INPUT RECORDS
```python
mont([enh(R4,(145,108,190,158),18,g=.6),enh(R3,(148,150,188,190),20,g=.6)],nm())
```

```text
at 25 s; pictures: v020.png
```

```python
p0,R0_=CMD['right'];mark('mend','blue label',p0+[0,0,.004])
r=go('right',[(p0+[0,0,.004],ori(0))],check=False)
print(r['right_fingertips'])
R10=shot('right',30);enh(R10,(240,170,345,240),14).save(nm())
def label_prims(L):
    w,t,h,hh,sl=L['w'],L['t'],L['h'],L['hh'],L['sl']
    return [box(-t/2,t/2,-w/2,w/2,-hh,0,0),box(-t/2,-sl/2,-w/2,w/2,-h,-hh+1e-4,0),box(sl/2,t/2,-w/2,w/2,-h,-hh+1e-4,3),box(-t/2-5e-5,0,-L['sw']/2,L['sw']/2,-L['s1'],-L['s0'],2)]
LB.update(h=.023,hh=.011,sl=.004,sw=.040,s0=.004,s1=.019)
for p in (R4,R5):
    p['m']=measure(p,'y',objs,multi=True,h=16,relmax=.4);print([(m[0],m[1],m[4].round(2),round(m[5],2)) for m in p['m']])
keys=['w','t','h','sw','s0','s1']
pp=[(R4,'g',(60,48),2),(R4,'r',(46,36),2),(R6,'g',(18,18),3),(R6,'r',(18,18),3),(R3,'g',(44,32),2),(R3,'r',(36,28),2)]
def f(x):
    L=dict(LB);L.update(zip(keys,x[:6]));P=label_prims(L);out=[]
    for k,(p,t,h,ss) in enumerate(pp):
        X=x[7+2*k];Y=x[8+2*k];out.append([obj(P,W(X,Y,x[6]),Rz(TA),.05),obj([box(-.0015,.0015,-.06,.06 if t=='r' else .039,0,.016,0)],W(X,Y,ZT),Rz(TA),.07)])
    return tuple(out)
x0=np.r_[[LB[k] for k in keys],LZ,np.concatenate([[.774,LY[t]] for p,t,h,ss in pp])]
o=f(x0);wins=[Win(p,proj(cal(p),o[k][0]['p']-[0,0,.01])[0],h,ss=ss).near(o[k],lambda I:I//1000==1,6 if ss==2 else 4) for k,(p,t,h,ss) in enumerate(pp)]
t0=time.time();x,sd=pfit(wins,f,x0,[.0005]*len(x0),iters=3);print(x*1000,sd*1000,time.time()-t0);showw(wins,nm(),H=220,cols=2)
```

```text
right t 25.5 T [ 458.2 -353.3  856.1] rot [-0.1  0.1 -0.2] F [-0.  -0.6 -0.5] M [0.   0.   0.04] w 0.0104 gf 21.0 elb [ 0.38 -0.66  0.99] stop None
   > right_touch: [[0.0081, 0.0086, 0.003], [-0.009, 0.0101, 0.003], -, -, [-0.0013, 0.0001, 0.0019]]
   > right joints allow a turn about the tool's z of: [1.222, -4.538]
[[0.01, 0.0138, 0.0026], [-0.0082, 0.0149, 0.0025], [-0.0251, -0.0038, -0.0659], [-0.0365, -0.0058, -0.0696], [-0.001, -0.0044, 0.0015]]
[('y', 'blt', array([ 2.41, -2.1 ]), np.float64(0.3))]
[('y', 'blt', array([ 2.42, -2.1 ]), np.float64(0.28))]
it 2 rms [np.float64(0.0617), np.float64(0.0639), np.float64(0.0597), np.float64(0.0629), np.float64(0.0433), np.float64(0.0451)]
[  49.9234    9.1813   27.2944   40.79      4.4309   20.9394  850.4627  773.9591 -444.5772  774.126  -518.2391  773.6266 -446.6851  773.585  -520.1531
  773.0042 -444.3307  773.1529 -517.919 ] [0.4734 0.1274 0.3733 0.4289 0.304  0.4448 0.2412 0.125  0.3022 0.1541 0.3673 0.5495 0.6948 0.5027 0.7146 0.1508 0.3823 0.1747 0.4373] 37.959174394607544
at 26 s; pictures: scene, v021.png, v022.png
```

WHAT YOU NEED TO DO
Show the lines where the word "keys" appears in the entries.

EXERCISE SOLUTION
keys=['w','t','h','sw','s0','s1']
    L=dict(LB);L.update(zip(keys,x[:6]));P=label_prims(L);out=[]
x0=np.r_[[LB[k] for k in keys],LZ,np.concatenate([[.774,LY[t]] for p,t,h,ss in pp])]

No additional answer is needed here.